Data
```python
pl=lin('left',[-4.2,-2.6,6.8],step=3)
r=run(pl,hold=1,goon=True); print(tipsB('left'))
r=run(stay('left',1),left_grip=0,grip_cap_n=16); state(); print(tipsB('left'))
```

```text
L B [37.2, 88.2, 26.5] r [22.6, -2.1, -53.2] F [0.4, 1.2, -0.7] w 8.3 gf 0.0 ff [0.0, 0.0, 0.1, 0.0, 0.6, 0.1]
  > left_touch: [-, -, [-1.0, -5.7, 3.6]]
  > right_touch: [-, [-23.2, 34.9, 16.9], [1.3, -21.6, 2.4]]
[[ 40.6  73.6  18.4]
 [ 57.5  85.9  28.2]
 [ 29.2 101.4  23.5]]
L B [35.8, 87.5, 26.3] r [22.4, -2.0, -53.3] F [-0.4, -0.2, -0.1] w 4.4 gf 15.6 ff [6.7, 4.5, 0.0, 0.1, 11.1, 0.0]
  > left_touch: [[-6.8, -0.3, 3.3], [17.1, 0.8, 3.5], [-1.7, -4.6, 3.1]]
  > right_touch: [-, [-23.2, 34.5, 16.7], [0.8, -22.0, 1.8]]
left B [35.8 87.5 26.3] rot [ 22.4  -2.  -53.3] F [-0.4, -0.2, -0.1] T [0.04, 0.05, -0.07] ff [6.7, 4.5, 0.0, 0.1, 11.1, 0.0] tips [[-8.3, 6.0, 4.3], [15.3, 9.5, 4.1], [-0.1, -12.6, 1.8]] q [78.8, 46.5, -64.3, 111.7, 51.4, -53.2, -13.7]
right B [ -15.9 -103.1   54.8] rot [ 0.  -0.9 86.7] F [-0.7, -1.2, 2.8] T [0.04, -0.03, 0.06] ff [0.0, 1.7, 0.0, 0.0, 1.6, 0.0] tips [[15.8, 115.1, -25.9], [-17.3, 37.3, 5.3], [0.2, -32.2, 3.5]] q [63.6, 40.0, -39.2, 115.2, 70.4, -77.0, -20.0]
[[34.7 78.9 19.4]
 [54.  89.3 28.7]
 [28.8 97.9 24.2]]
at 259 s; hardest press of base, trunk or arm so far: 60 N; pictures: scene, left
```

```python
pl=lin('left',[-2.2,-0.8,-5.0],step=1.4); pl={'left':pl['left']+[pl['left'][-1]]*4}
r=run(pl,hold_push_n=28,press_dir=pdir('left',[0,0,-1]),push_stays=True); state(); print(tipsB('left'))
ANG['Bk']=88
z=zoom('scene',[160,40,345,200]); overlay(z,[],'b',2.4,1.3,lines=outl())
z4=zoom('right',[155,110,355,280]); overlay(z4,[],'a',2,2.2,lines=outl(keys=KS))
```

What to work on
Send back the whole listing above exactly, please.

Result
```python
pl=lin('left',[-4.2,-2.6,6.8],step=3)
r=run(pl,hold=1,goon=True); print(tipsB('left'))
r=run(stay('left',1),left_grip=0,grip_cap_n=16); state(); print(tipsB('left'))
```

```text
L B [37.2, 88.2, 26.5] r [22.6, -2.1, -53.2] F [0.4, 1.2, -0.7] w 8.3 gf 0.0 ff [0.0, 0.0, 0.1, 0.0, 0.6, 0.1]
  > left_touch: [-, -, [-1.0, -5.7, 3.6]]
  > right_touch: [-, [-23.2, 34.9, 16.9], [1.3, -21.6, 2.4]]
[[ 40.6  73.6  18.4]
 [ 57.5  85.9  28.2]
 [ 29.2 101.4  23.5]]
L B [35.8, 87.5, 26.3] r [22.4, -2.0, -53.3] F [-0.4, -0.2, -0.1] w 4.4 gf 15.6 ff [6.7, 4.5, 0.0, 0.1, 11.1, 0.0]
  > left_touch: [[-6.8, -0.3, 3.3], [17.1, 0.8, 3.5], [-1.7, -4.6, 3.1]]
  > right_touch: [-, [-23.2, 34.5, 16.7], [0.8, -22.0, 1.8]]
left B [35.8 87.5 26.3] rot [ 22.4  -2.  -53.3] F [-0.4, -0.2, -0.1] T [0.04, 0.05, -0.07] ff [6.7, 4.5, 0.0, 0.1, 11.1, 0.0] tips [[-8.3, 6.0, 4.3], [15.3, 9.5, 4.1], [-0.1, -12.6, 1.8]] q [78.8, 46.5, -64.3, 111.7, 51.4, -53.2, -13.7]
right B [ -15.9 -103.1   54.8] rot [ 0.  -0.9 86.7] F [-0.7, -1.2, 2.8] T [0.04, -0.03, 0.06] ff [0.0, 1.7, 0.0, 0.0, 1.6, 0.0] tips [[15.8, 115.1, -25.9], [-17.3, 37.3, 5.3], [0.2, -32.2, 3.5]] q [63.6, 40.0, -39.2, 115.2, 70.4, -77.0, -20.0]
[[34.7 78.9 19.4]
 [54.  89.3 28.7]
 [28.8 97.9 24.2]]
at 259 s; hardest press of base, trunk or arm so far: 60 N; pictures: scene, left
```

```python
pl=lin('left',[-2.2,-0.8,-5.0],step=1.4); pl={'left':pl['left']+[pl['left'][-1]]*4}
r=run(pl,hold_push_n=28,press_dir=pdir('left',[0,0,-1]),push_stays=True); state(); print(tipsB('left'))
ANG['Bk']=88
z=zoom('scene',[160,40,345,200]); overlay(z,[],'b',2.4,1.3,lines=outl())
z4=zoom('right',[155,110,355,280]); overlay(z4,[],'a',2,2.2,lines=outl(keys=KS))
```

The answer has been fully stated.